It remains a fact that the State is not of its own volition antagonistic to the individual. It is only through the State that individualism is possible, although it cannot be the means of making it a reality, except in certain precise conditions. We might say that in the State we have the prime mover. It is the State that has rescued the child from patriarchal domination and from family tyranny; it is the State that has freed the citizen from feudal groups and later from communal groups; it is the State that has liberated the craftsman and his master from guild tyranny. It may take too violent a course, but the action becomes vitiated only when it is merely destructive. And that is what justifies the increasing scope of its functions. This concept of the State is, then, an individualistic one, but it does not limit the State to the administration of an entirely prohibitive justice.

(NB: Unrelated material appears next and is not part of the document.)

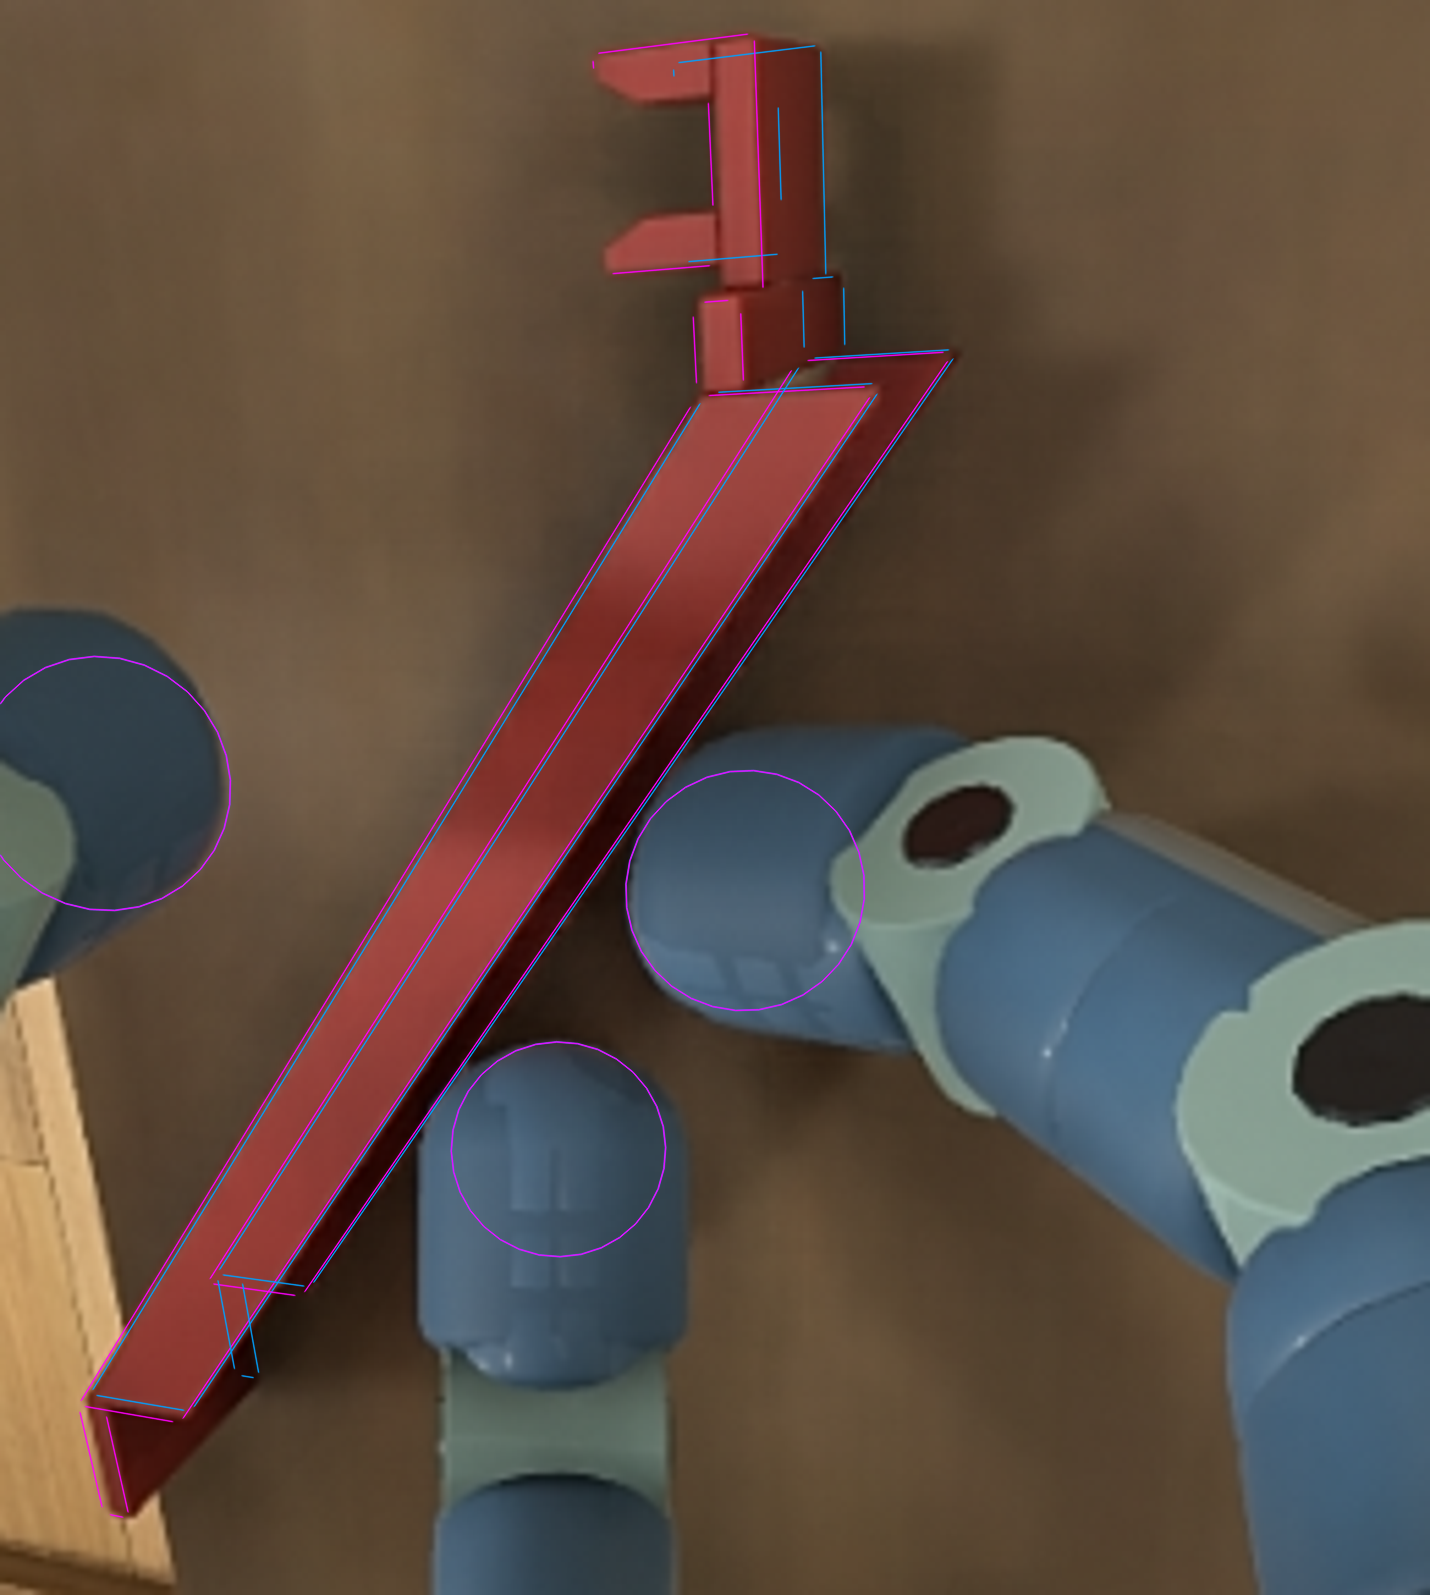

And in this concept there is recognition of the right and duty of the State to play the widest possible part in all that touches collective life, without however having a mystique.1 For the purpose assigned to the State in this concept is comprehensible to individuals, just as they understand the links between the State and themselves. They may co-operate in this, fully realizing what they are about and the ultimate aim of their actions, because it is a matter that concerns themselves. They may even find themselves in opposition to that aim and thus even become instruments of the State, for it is towards making them a reality that the action of the State tends. And yet they are not (as held by the individualistic utilitarians or the school of Kant) wholes that are self-sufficing and that the State should merely respect, since it is through the State, and the State alone, that they have a moral existence.
Note
1 N.B. ‘without becoming, as it were, a mystic concept of State.’